1. NOVELTY OF THE INVENTION
2. Having described the present invention, it is considered as a novelty and, therefore, the content of the following is claimed as property:
3. CLAIMS 1.- A molding process characterized in that it comprises the steps of: mixing, agitating and frothing the granular aggregate material, one or more types of water-soluble binders, a surfactant, a crosslinker and water to prepare a foamy aggregate mixture.; filling a molding space with said foamy aggregate mixture; vaporizing the moisture in said aggregate mixture so that the aggregate mixture is cured to make a mold of the cured aggregate mixture; and removing said mold produced from said molding space. 2. - The process according to claim 1, characterized in that said surfactant is one that causes a crosslinking reaction with said crosslinking agent. 3. The process according to claim 2, characterized in that said surfactant is a nonionic surfactant whose HLB value is 8 or more but less than 20.

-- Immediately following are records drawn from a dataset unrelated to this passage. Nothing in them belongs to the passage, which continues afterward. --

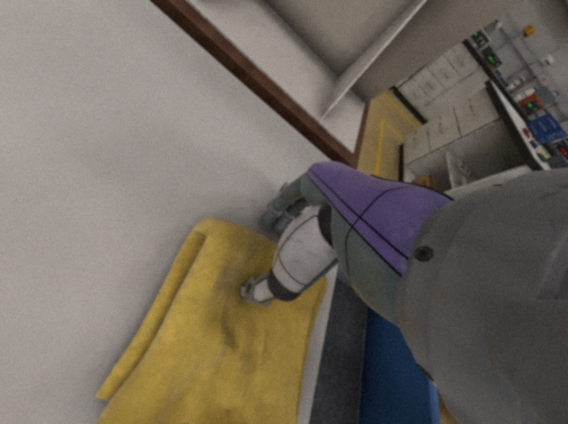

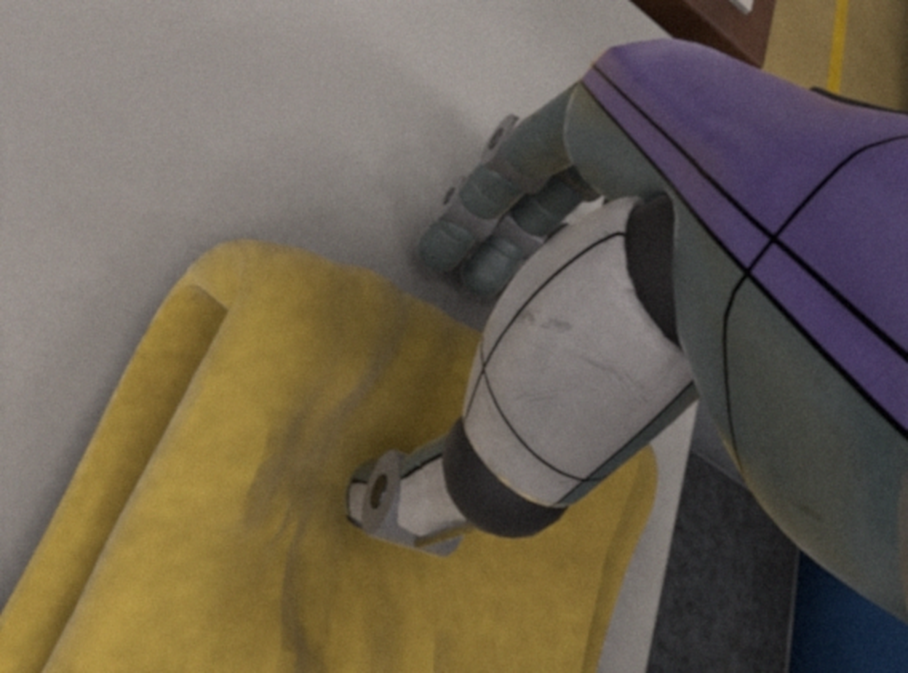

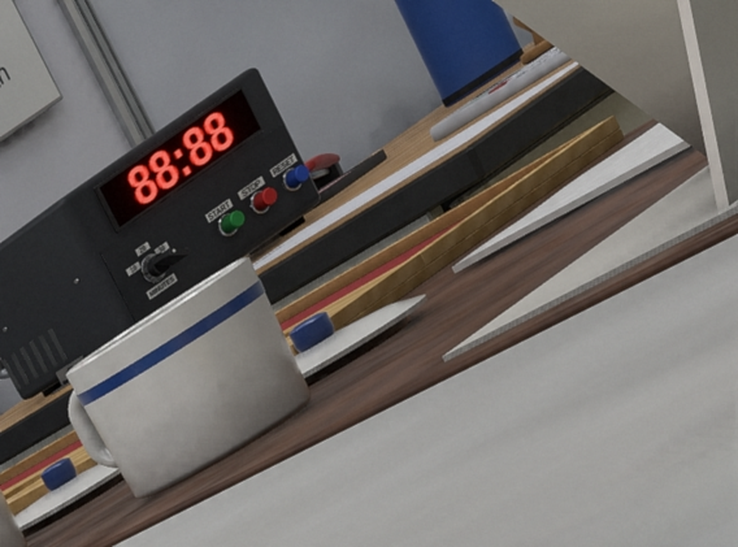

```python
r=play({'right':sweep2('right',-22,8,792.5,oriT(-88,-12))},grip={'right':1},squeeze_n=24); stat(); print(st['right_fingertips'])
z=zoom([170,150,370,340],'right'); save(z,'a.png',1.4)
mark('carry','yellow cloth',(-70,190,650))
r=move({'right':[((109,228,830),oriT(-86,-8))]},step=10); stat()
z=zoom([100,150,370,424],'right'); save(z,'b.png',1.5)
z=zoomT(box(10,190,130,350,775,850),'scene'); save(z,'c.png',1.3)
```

4. 4.-. The process according to any of the preceding claims, characterized in that said molding space is defined by a metal mold, and characterized in that said filling step includes a step for filling said foamy aggregate mixture in said molding space when pressurizing said mold. mixture of sparkling aggregate.
5. 5. - The process according to claim 4, characterized in that said filling step includes a step for loading said mixture of foamy aggregate in a cylinder, and filling said mixture of charged aggregate in said molding space when pressurizing, directly , said mixture of charged aggregate.
6. 6. The process according to claim 4, characterized in that said filling step includes a step for filling said foamy aggregate mixture in said molding space by pressurizing said foamy aggregate mixture with a compressed gas.
7. 7. The process according to claim 5 or 6, characterized in that said vaporization step includes a step to vaporize the moisture in said foamy aggregate mixture by means of the heat of said metal mold which is heated.
8. 8. - The process according to claim 7, characterized in that each water-soluble binder is dissolved in water at normal temperatures.
9. 9. The process according to claim 7, characterized in that each water-soluble binder is a saccharide or its derivative.
10. 10. The process according to claim 7, characterized in that said one or more types of water-soluble binders contain 0.1 to 5.0% by weight per 100% by weight of said granular aggregates.
11. 11. The process according to claim 7, characterized in that said crosslinker is a compound having a carboxyl group.
12. 12. The process according to claim 7, characterized in that said compound having the carboxyl group is selected from a group which includes an oxalic acid, a maleic acid, a succinic acid, a citric acid, a carboxylic acid of tetra-butane, a maleic vinyl ether anhydride copolymer and an isobutylene maleic anhydride copolymer.
13. 13. The process according to claim 4, characterized by said step of vaporization includes a step to vaporize moisture in said mixture of foamed aggregate by means of the heat of said metal mold which is heated.